Duties and Responsibilities:
Ensures staff are properly trained on controlled, approved GMP procedures.
Manages individual development plans for direct reports.
Documents employee growth and performance.
Reviews and approves employee timecards.
Conducts annual employee performance review with direct reports.
Documents and addresses employee corrective actions and performance improvement plans.
Trained in all areas of manufacturing staff upon completion of all proficient tasks.
Pre- and Post-Production shift communication to manufacturing team.
Manages on the floor production issues cross functionally.
Escalates concerns/ issues to Manufacturing Management.
Hires and interviews new employees.
Other duties may be assigned, as necessary.
Required Education and Experience:
Master’s degree plus 4 years of experience
OR Bachelor’s degree plus 6 years of experience
OR Associate/ Medical Technical degree and 7 years of Manufacturing or Operations experience
OR High School diploma/GED and 8 years of Manufacturing or Operations experience.
Intermittent walking and sitting to perform job functions; however, ability to sit or stand for extended periods of time may be necessary.
Physical dexterity sufficient to use computers and documentation.
Ability to lift up to 25 pounds.
Must have the ability to work around laboratories and controlled, enclosed, restricted areas.

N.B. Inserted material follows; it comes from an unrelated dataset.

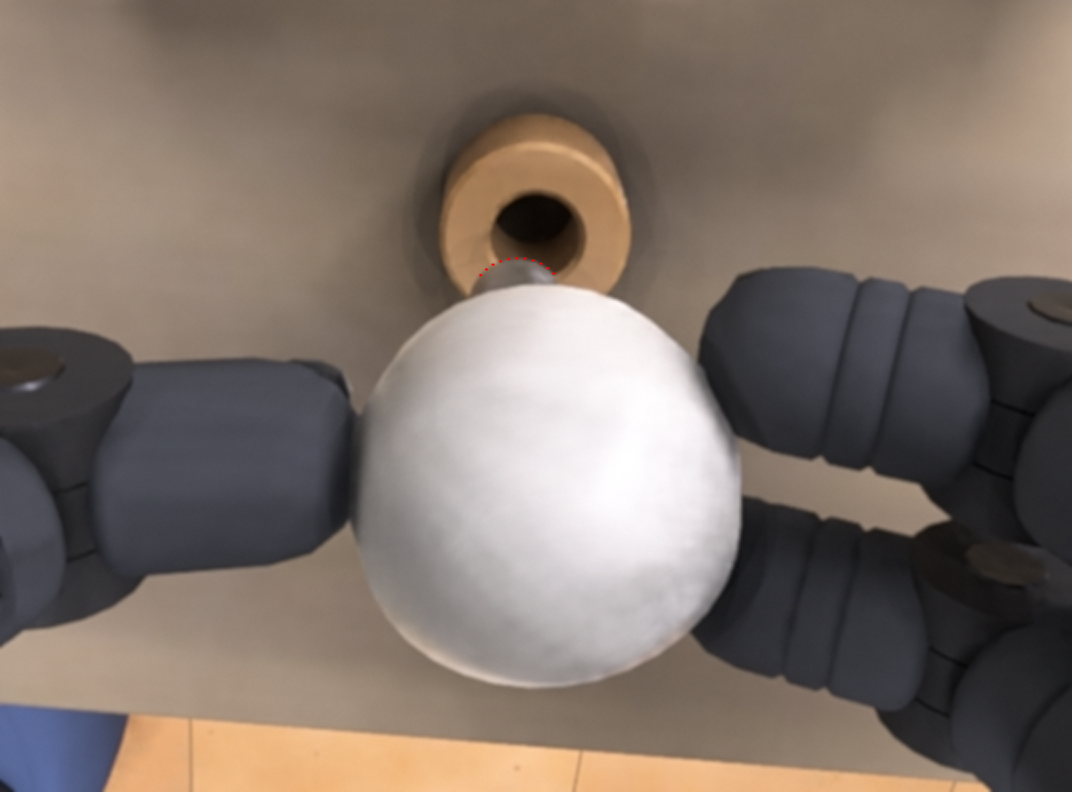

Cleanroom garments and personal protective equipment will be required in designated areas which cover head, parts of the face, core body, and legs/feet.

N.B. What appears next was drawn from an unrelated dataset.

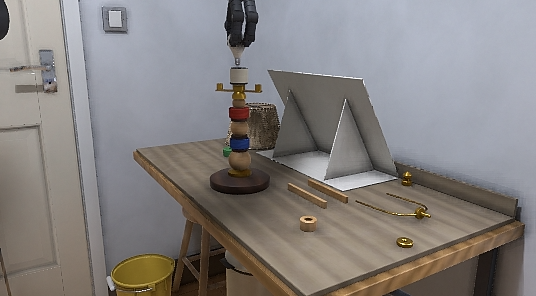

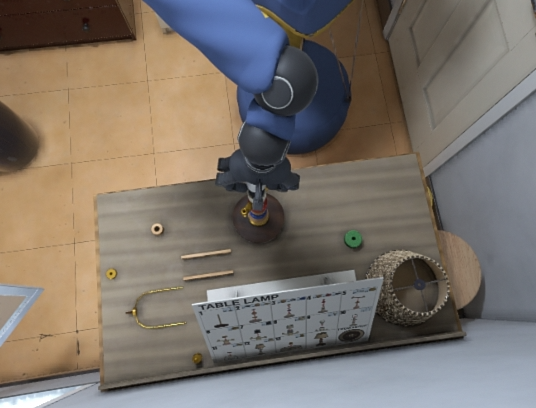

Makeup, gum, nail polish, or other potential microbial sources are prohibited in restricted areas.
Flexibility to don clean room garments and personal protective equipment (PPE).

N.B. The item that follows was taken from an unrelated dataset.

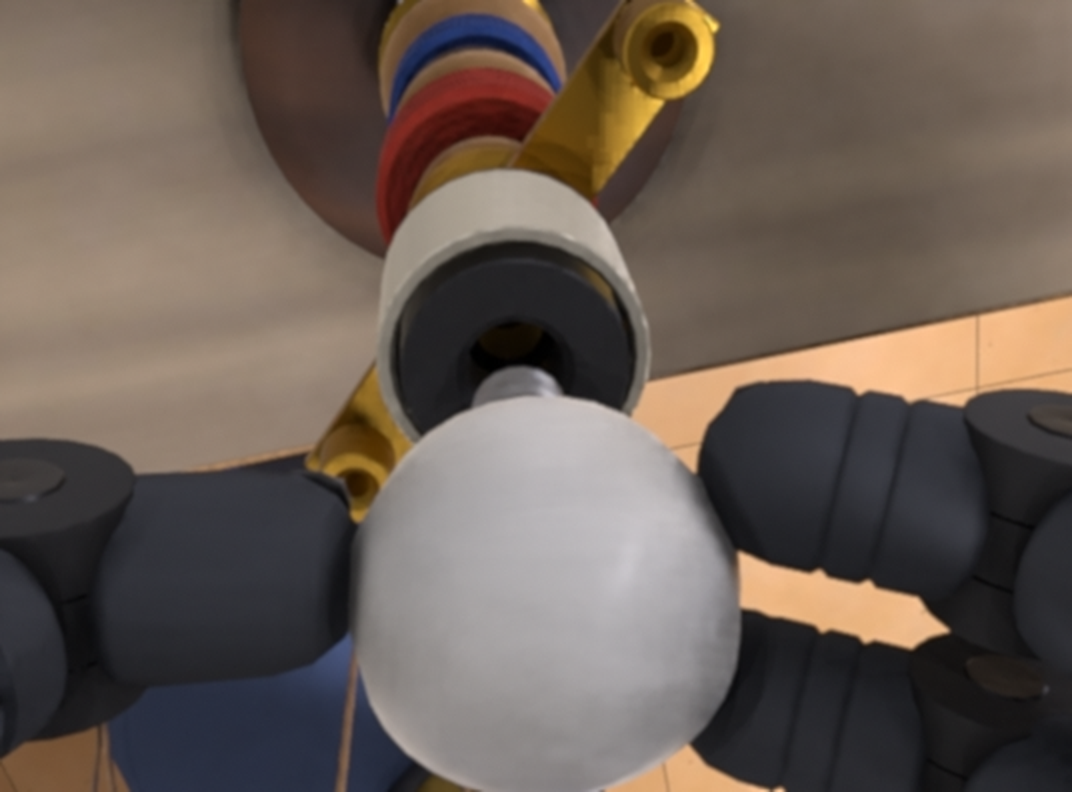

Clean room environment is an enclosed, restricted space, with assigned pressure and temperature conditions. Reagents, chemicals, and exposure to sanitization agents are expected.
Routine exposure to human blood components.
Designated areas may prohibit food, any outside materials such as cell phones, tablets, at a minimum.
Celgene is committed to equal opportunity in the terms and conditions of employment for all employees and job applicants without regard to race, color, religion, sex, sexual orientation, age, gender identity or gender expression, national origin, disability or veteran status. Celgene complies with all applicable national, state and local laws governing nondiscrimination in employment as well as employment eligibility verification requirements of the Immigration and Nationality Act. All applicants must have authorization to work for Celgene in the U.S.COMMITTED TO IMPROVING THE LIVES OF PATIENTS WORLDWIDE
At Celgene, we seek to deliver truly innovative and life-changing drugs for our patients. Our vision as a company is to build a major global biopharmaceutical corporation while focusing on the discovery, the development, and the commercialization of products for the treatment of cancer and other severe, immune, inflammatory conditions.
“At Celgene, we seek to deliver truly innovative and life-changing drugs for our patients.”
There are more than 300 clinical trials at major medical centers using compounds from Celgene. Investigational compounds are being studied for patients with incurable hematological and solid tumor cancers, including multiple myeloma, myelodysplastic syndromes, chronic lymphocytic leukemia (CLL), non-Hodgkin’s lymphoma (NHL), triple-negative breast cancer and pancreatic cancer. As committed as we are to clinical accomplishment, we are equally committed to patient support, which is a guiding principle at Celgene. We believe all who can benefit from our discoveries should have the opportunity to do so. Celgene puts patients first with industry-leading programs that provide information, support and access to our innovative therapies.